Eugenics today incarcerates 'less desirable'

by C.C. Simmons

The DALLAS MORNING NEWS published an editorial denouncing eugenics--genetic manipulation and selective breeding of the human race--and those who would practice it. Most often, eugenics appears as a government-sanctioned program that encourages procreation among only those who are deemed more socially acceptable, while discouraging or preventing breeding by the less desirable members of society.

The last large-scale, government-sanctioned experiment in eugenics began 70 years ago in Europe under the auspices of the Third Reich. Aryan women who bore Aryan sons were rewarded by the government with extra food and clothing. The non-Aryan members of the population were treated less well; many were surgically sterilized while others were consigned to the notorious work camps where it was unlikely they would reproduce and even less likely they would escape--ever.

GOVERNMENT-SPONSORED EUGENICS

Government-sponsored eugenics did not end with the fall of the Third Reich, however; it only became less obvious. Cleverly packaged with the popular tough-on-crime crusade, eugenics is now practiced by imprisoning those deemed less desirable. By using the criminal justice system to legitimize the selection and removal of undesirables, we have progressed from eugenics-in-theory to eugenics-in-practice.

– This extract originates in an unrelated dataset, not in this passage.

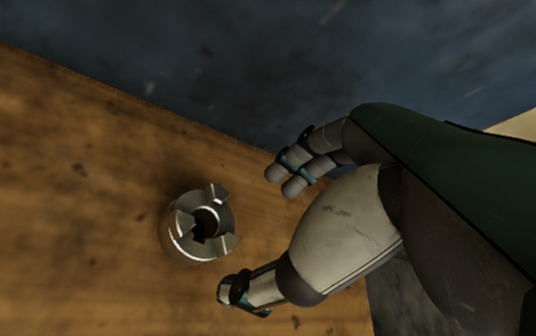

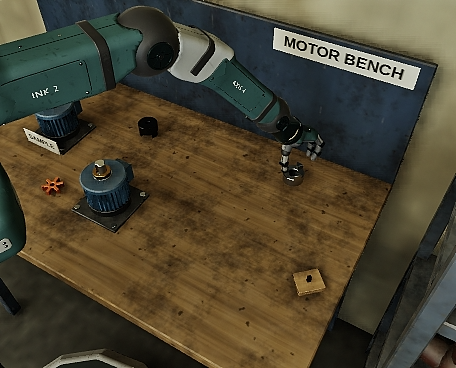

More than two million adult men and women are currently imprisoned nationally. The ethnic mix of the nation's current prison population seems to reflect the private agenda and biases of eugenicists who seek to rid our population of undesirable members. If the present rate of incarceration remains unchanged, 6.6% of all U.S. residents born in 2001 will eventually go to prison--5.9% of whites, 17.2% of Hispanics and 32.2% of African-Americans.

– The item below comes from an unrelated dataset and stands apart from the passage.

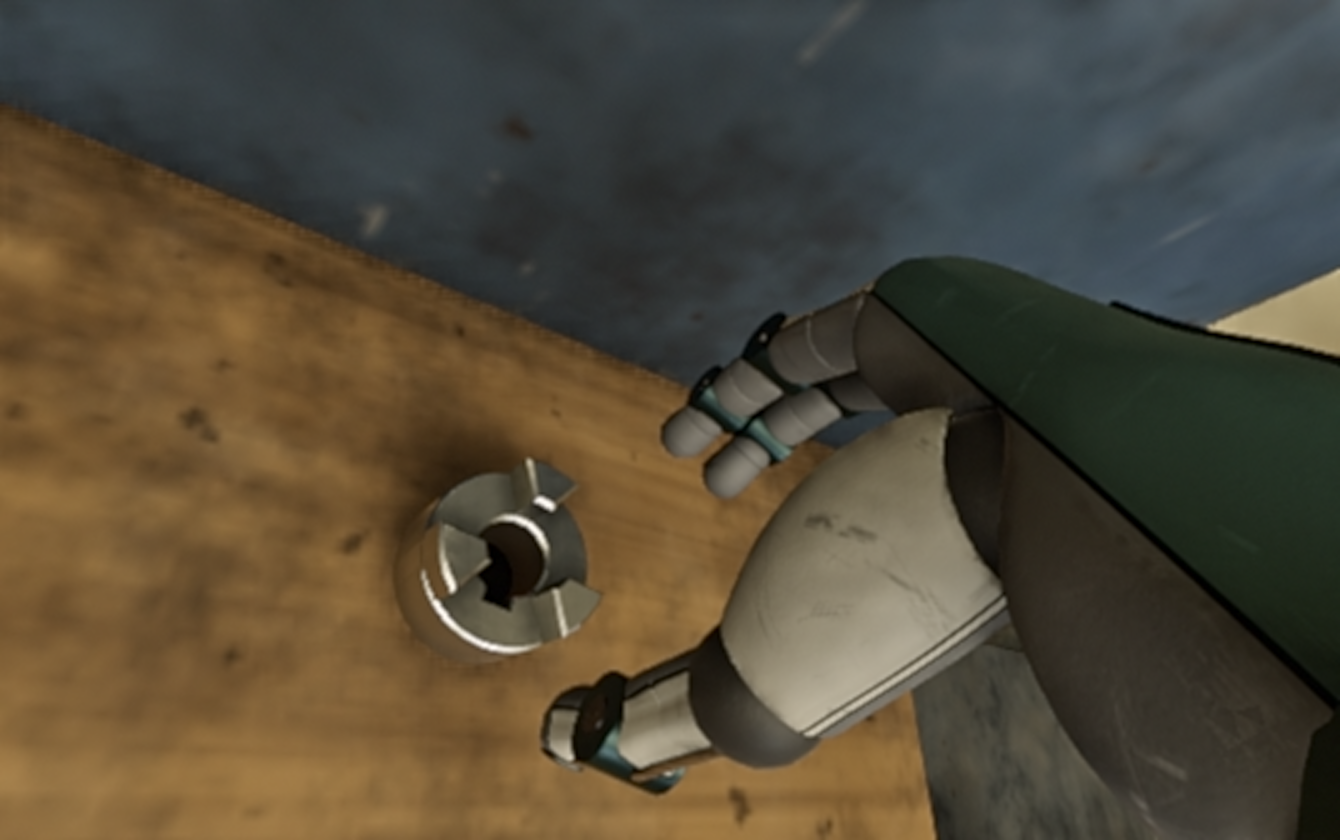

To achieve this removal by socially and politically correct methods, eugenicists manipulate the criminal justice system in subtle--and not so subtle--ways. In Chicago, Prof. Larry Marshall, director of the Center on Wrongful Convictions, reported that Cook County prosecutors had a contest every week where they would look at who got convictions of African Americans and who had the biggest, heaviest African Americans. Whoever did would get free beer that Friday night when they went out to the bar.

In Tulia, Texas, undercover narcotics cop, Thomas Ronald Coleman, cruised poor Black neighborhoods in 1998 seeking to purchase drugs. In all, 38 people--35 of them Black--were convicted of selling small amounts of cocaine and sentenced to prison for up to 90 years. Every conviction relied solely on Coleman's testimony. Problem was, Coleman lied. In the investigation that followed, some defendants proved they were elsewhere when Coleman said he bought drugs from them. When the purity of the evidence was finally questioned, investigators speculated that Coleman had obtained a tiny amount of cocaine, then diluted it with a white substance to manufacture multiple bags of evidence.

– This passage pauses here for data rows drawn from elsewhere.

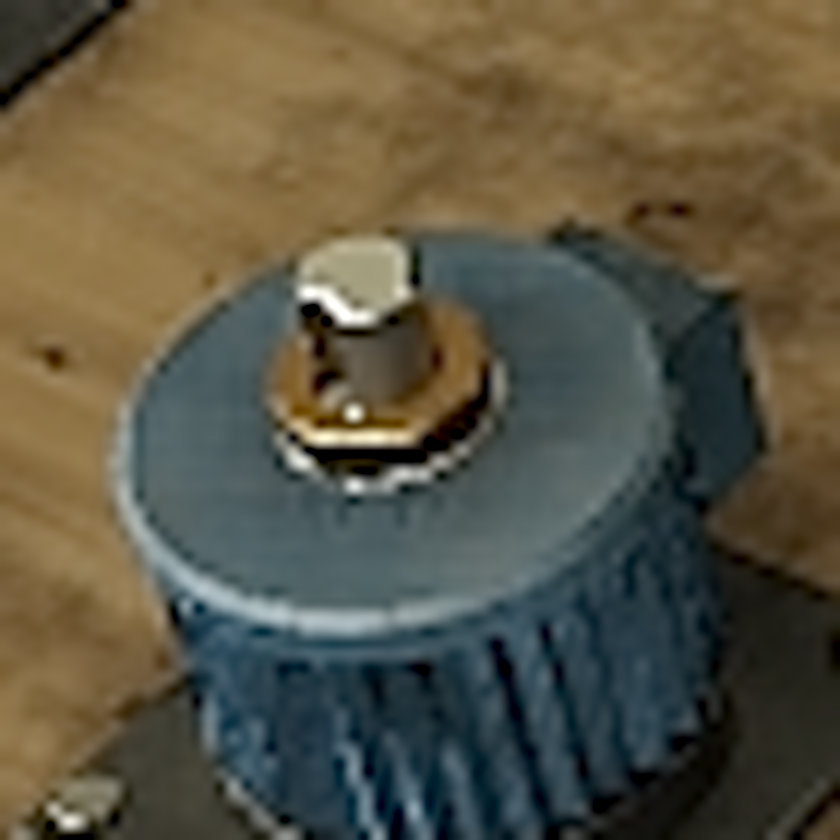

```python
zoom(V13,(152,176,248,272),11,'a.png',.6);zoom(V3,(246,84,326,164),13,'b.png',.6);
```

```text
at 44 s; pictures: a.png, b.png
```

State District Judge Ron Chapman found Coleman's testimony to be so unreliable that he recommended all 38 cases be overturned. In 2003, the 18-member Texas Board of Pardons and Paroles voted to recommend pardons for 35 of those convicted.

STERILIZATION OF PRISONERS

Selective imprisonment and manipulation of the criminal justice system are only two of the methods to curtail breeding by undesirables. Texas, for example, has borrowed a technique from the Third Reich and legitimized the surgical sterilization of criminals. As the DALLAS MORNING NEWS editorial correctly pointed out, the NAACP was right to sound the alarm about the use of genetics to control and improve society. Eugenics leads not to Utopia, said the editorial, but to Auschwitz.